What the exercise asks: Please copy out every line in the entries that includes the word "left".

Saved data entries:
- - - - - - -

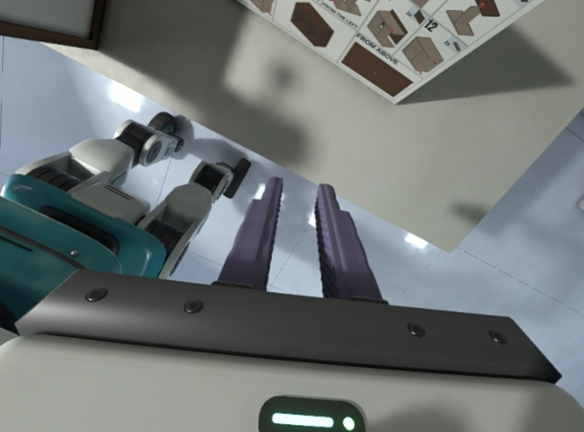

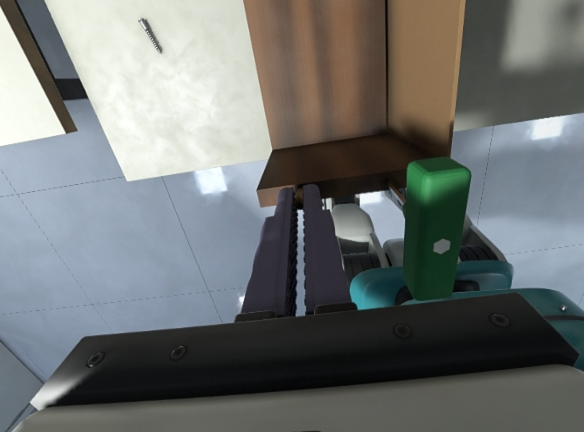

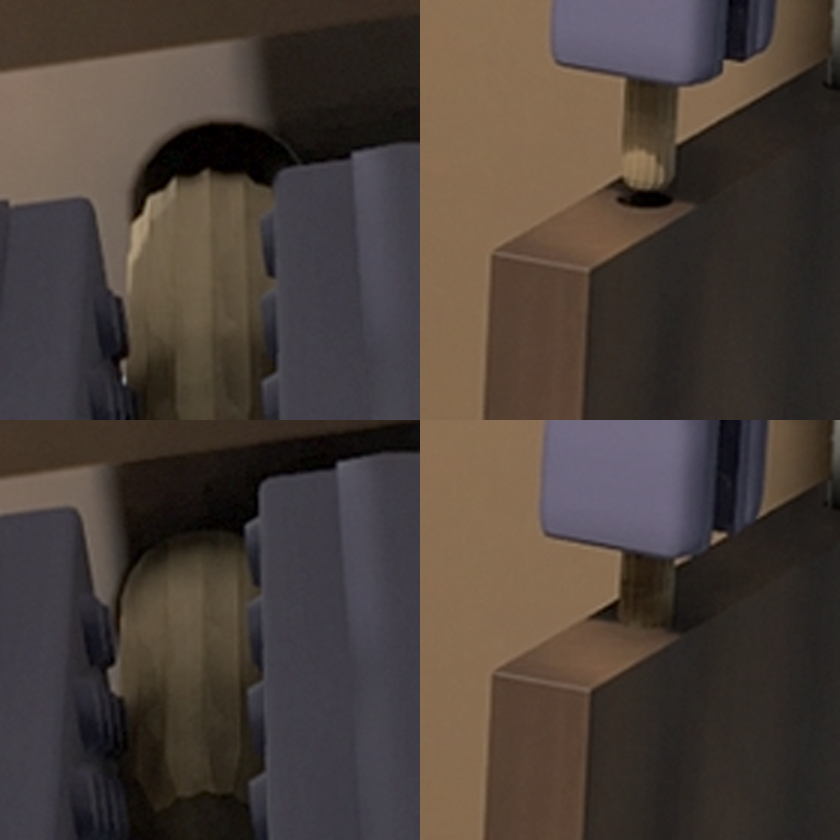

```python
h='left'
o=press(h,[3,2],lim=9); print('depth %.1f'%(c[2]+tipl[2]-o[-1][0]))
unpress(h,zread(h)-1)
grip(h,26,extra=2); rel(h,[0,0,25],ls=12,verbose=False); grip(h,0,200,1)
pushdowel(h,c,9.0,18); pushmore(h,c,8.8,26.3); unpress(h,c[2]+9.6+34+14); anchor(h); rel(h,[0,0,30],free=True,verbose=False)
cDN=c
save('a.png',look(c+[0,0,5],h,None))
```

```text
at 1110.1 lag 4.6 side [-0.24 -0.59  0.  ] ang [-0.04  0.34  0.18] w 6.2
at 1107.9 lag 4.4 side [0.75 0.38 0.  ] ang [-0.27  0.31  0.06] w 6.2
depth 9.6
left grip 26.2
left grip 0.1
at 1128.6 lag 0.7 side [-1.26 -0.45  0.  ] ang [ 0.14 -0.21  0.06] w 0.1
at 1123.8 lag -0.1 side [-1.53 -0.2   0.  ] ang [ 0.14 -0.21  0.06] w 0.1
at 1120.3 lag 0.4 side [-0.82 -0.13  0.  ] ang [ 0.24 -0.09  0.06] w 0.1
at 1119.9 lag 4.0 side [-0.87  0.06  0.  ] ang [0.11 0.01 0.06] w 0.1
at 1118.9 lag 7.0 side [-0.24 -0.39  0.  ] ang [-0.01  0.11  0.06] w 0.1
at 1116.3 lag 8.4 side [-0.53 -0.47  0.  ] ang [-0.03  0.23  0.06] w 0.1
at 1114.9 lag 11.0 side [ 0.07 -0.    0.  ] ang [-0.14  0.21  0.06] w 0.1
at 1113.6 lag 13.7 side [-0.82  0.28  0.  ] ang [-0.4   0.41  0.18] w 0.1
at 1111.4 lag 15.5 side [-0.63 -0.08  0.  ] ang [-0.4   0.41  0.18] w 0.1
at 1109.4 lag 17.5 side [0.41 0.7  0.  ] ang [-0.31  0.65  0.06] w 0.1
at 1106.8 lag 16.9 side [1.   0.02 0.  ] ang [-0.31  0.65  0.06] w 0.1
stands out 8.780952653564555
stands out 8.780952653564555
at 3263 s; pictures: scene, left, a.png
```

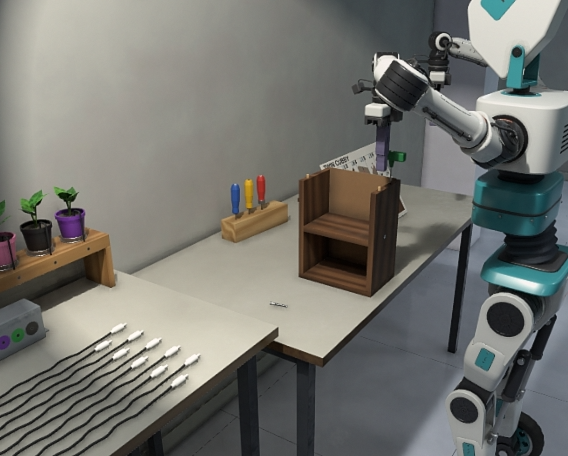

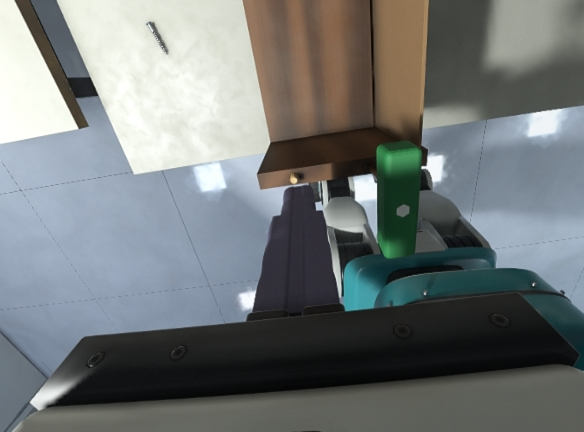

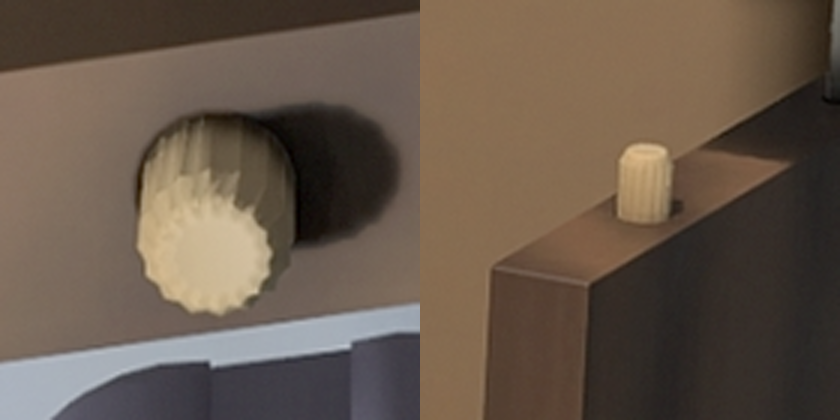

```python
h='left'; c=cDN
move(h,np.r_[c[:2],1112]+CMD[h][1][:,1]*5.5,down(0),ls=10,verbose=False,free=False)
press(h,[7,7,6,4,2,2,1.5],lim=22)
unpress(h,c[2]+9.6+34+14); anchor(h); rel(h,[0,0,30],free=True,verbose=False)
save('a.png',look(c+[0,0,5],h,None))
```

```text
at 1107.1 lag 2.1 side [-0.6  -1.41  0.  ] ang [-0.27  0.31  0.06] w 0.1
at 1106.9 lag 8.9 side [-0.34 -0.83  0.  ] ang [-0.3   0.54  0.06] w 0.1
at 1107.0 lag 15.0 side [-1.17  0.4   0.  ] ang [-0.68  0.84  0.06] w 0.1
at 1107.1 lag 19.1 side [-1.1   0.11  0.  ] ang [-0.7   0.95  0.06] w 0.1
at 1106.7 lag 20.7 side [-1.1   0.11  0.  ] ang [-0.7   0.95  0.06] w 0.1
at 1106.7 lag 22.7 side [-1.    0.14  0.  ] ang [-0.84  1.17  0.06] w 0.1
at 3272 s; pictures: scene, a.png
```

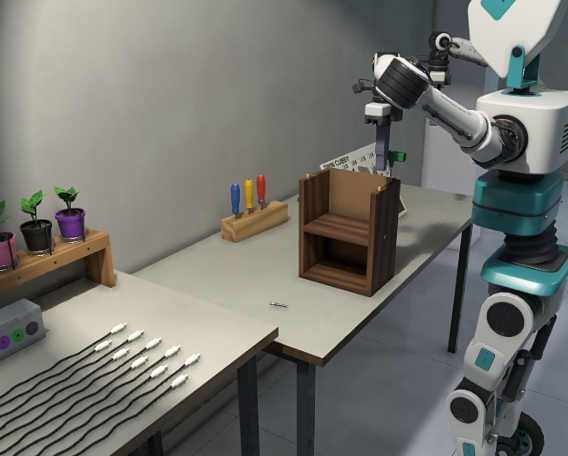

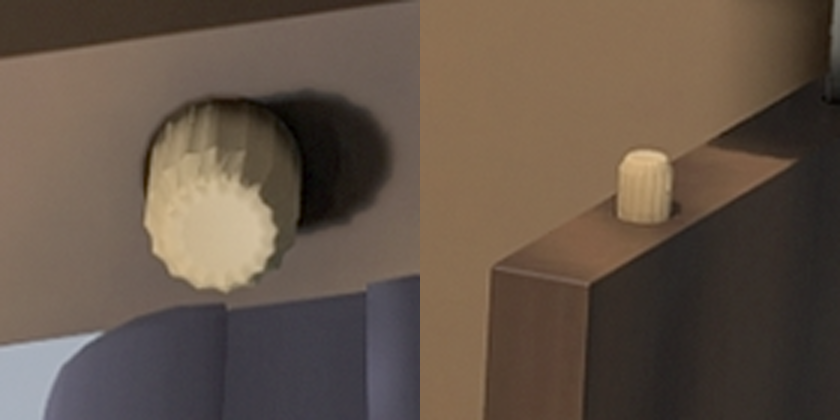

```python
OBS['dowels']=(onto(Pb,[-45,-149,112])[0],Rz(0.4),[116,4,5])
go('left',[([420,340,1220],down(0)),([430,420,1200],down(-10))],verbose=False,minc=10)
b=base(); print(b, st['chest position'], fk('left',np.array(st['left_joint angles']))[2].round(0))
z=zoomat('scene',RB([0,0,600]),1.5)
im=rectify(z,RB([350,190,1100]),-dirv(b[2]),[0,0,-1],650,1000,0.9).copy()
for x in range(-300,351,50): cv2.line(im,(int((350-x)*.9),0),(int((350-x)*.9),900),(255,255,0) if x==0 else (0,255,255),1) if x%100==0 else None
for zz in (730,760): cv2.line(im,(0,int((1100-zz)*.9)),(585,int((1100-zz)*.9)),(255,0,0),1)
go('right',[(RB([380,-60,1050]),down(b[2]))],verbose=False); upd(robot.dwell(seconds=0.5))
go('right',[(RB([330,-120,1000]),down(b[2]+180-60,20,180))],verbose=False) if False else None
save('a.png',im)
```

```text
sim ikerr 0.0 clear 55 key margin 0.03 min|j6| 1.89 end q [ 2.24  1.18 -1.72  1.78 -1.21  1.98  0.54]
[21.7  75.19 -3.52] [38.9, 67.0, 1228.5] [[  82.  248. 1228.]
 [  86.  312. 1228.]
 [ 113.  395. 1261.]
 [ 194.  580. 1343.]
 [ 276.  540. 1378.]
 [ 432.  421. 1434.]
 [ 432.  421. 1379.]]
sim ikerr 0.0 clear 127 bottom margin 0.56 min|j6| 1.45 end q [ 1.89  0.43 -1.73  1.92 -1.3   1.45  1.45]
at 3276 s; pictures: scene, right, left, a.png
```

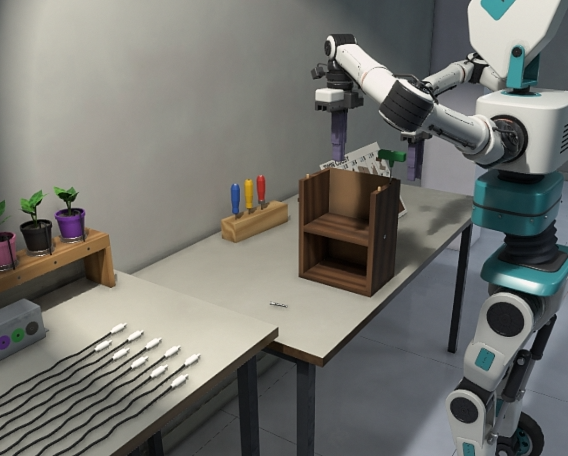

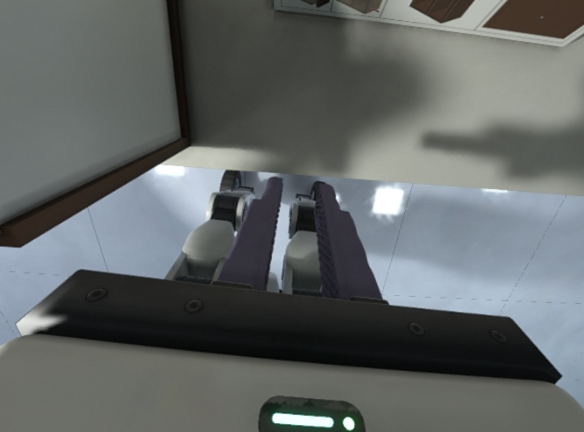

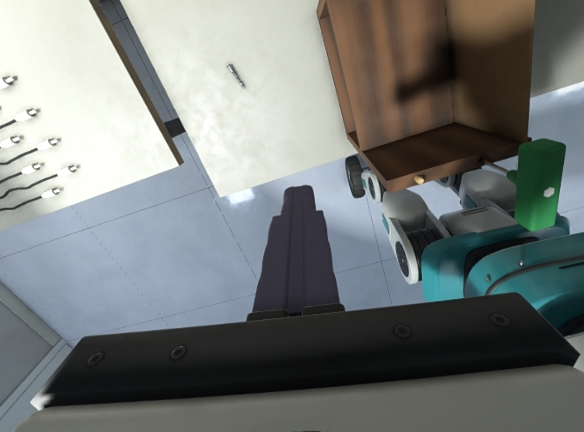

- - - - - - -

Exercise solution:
h='left'
left grip 26.2
left grip 0.1
at 3263 s; pictures: scene, left, a.png
h='left'; c=cDN
go('left',[([420,340,1220],down(0)),([430,420,1200],down(-10))],verbose=False,minc=10)
b=base(); print(b, st['chest position'], fk('left',np.array(st['left_joint angles']))[2].round(0))
at 3276 s; pictures: scene, right, left, a.png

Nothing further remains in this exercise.